You will occasionally get an email like this regardless of your business model: "Does it make bingo cards? I haven't installed the free trial because I'm not a computer person. I need you to call me at XXX YYY ZZZZ and explain how to install the free trial. I don't read email that frequently, so you have to call. Oh it is my cellphone and I don't pick up usually because I am a teacher and am busy, so just keep trying until you get me."

Paraphrased from an email this morning. (I also got five emails today from the best customer ever. In addition to paying for AR every month has given a stunningly good testimonial and feels it is his mission in life to act as my unpaid QA department -- and he writes better bug reports than any paid QA department I've ever seen. Charge more and you will get more of him than the other kind of "customer.")


As former frontline support for a small B2B ISV, I know exactly that type. What's your response to these types of questions? You probably have the luxury to just ignore them? I was always directed to call and make the sale if possible, since the price of that B2B software was about equal to my daily salary.


For BCC? "Thanks for the email Cindy. I'm afraid that, as I live in Japan, I'm not in a position to offer phone support to customers of Bingo Card Creator. You can find instructions for installing it at ... or I would be happy to answer questions via email. Regards, ..."

For AR, I do try to call customers/prospects, if for no other reason than to get feedback on what their needs are. As it matures, I will probably still make it a point to call at least some prospects -- the expected LTV on landing some white label accounts is "quite high indeed", and depending on my observed conversion rates for e.g. $80/mo or $200/mo accounts, it might be worth my while to screw up my sleeping schedule a little bit. (If I'm late to work the next morning, it is rather unlikely my boss will fire me.)
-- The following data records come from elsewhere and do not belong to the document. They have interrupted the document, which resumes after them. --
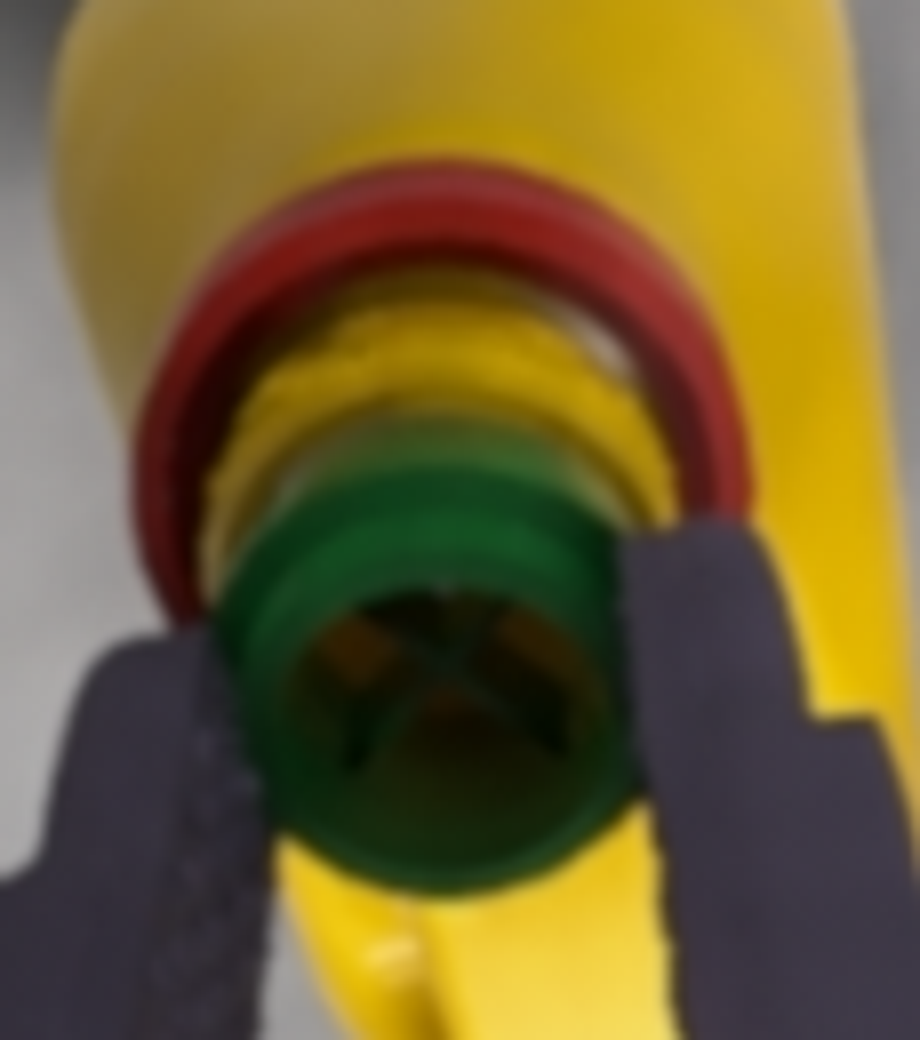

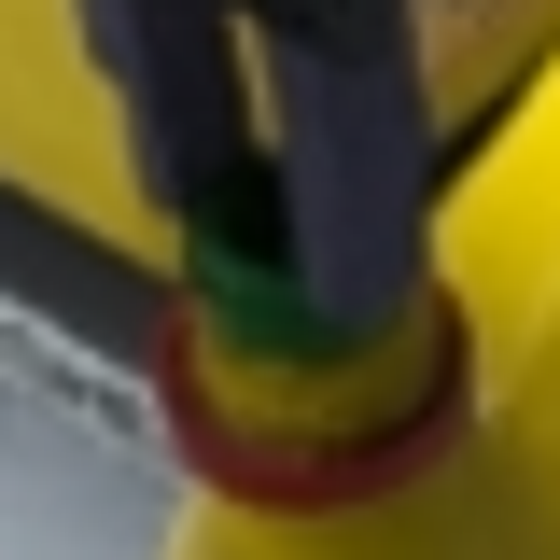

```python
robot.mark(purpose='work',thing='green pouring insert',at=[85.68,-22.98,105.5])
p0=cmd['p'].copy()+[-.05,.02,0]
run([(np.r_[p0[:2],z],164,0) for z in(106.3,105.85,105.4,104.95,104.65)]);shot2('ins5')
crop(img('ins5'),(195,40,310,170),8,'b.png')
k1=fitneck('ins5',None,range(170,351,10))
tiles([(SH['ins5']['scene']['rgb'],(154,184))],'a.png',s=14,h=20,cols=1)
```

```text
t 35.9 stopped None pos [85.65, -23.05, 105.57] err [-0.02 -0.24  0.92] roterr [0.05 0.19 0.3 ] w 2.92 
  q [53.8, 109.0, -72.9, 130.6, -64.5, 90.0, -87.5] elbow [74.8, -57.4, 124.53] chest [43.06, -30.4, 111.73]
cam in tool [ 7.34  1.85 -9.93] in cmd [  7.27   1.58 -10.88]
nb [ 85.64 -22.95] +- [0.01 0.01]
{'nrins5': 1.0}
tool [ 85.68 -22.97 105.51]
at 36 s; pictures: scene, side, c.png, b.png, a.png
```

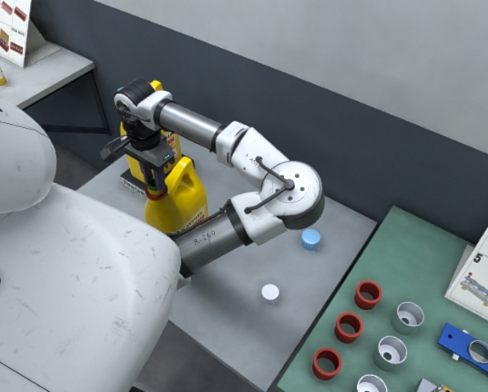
If you're losing customers because you won't provide free support for themes they didn't pay for, something tells me you're better off without them.
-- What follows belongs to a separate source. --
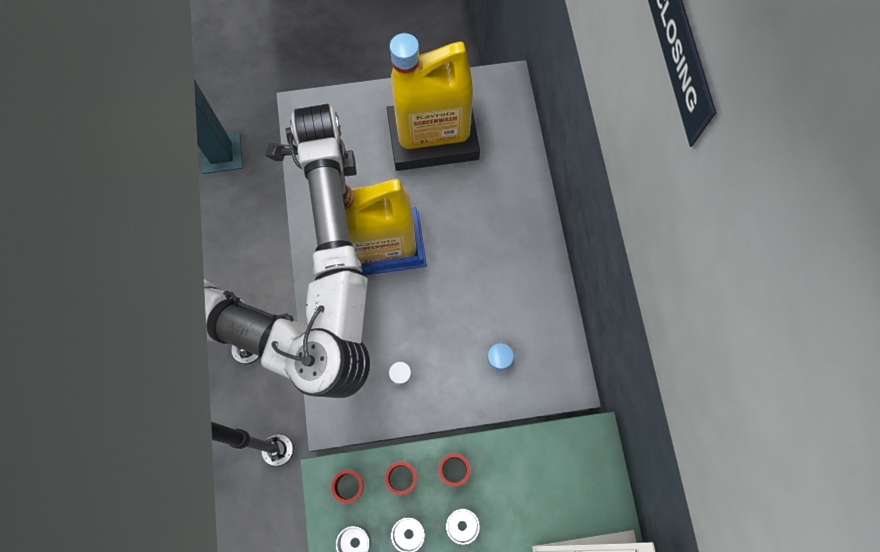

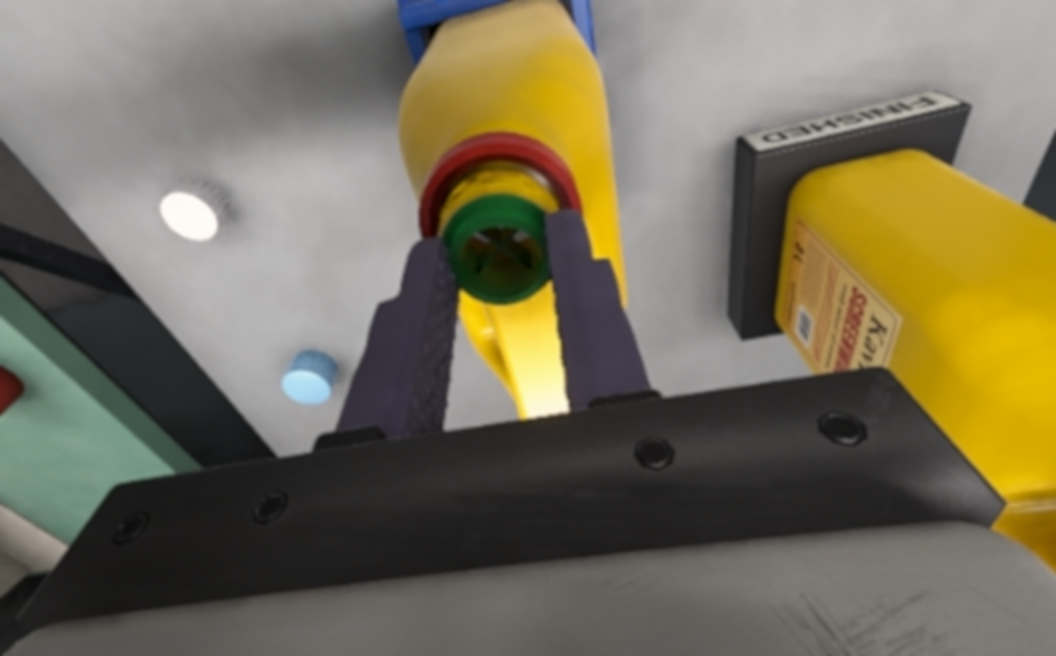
Actually, for me, the WooThemes Playground was what got me to purchase a theme. The Playground lets you try out all of the the themes WooThemes sales for free on a temporary hosted WordPress blog on their site. If you like what you made, you can just copy the export code, buy the theme and put it on your site, then import your code from before. Works great, and was what pushed me to finally buy a theme from them.
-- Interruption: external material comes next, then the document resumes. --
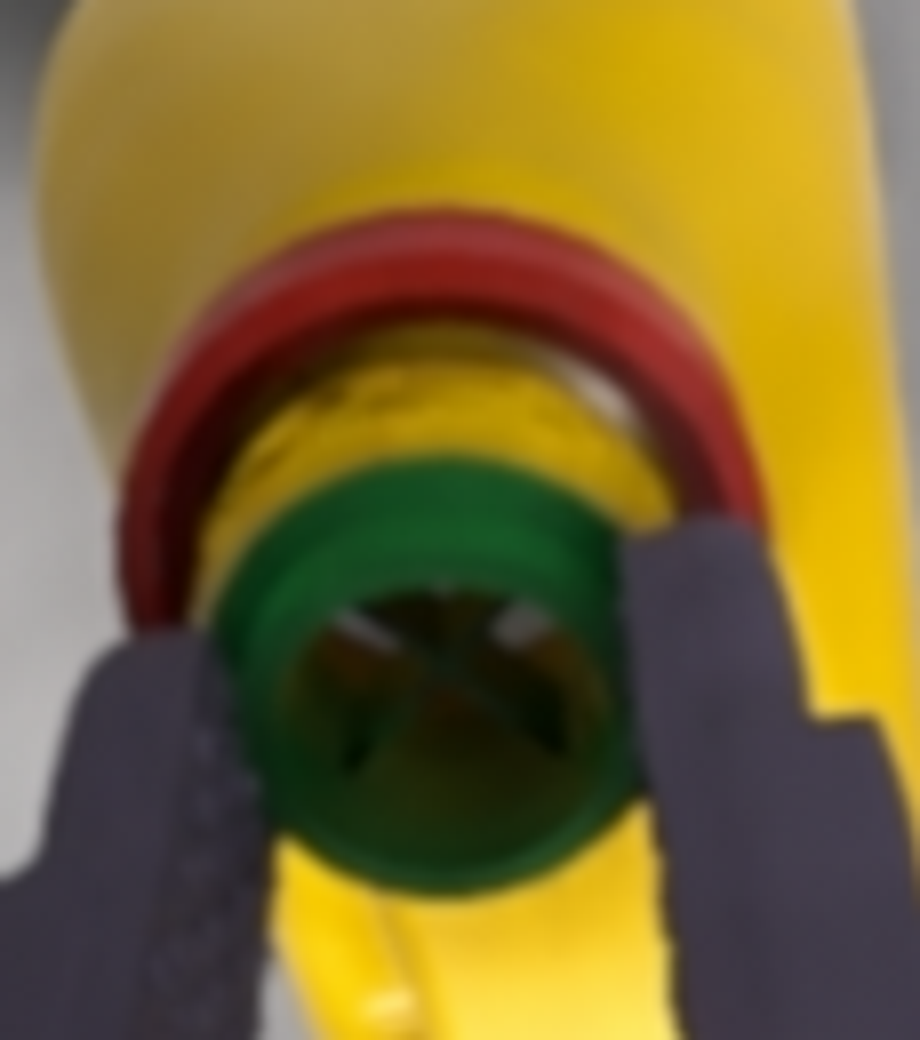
I think the moral of the story with this is, you should always have a way for potential customers to really try out your product before they buy it. For many, it may get them to buy when otherwise they might have waited out.


Flagged.

An article about {free themes} crammed with {free themes} keywords, without any real substance (so the cost and implications are, in short, that if we had to provide support for {free themes} that would be a lot of work that our {free themes} would cause us).

I don't know why this stuff gets upvoted. {free themes}!


Wow, considering our very non-spammy business and revenue model, I'm surprised you find it this way.

Actually pretty funny, as we've never spent 1 minute or $1 actually SEO'ing our own website. I couldn't care less about supposed keywords.


Perhaps I got the wrong impression, in that case, apologies.


"we've never spent 1 minute or $1 actually SEO'ing our own website."

Uh, why? Isn't that something that a company should care about, getting into the top Google results? Not saying you should be submitting to shady link farms, but not spending a single minute on it...


They probably care about "white hat" SEO such as having appropriate headers, and descriptive urls. However, all that is important for their actual store front and not their blog.


I imagine it gets upvoted because they have a very salient point about the real costs of non-corporeal freebies.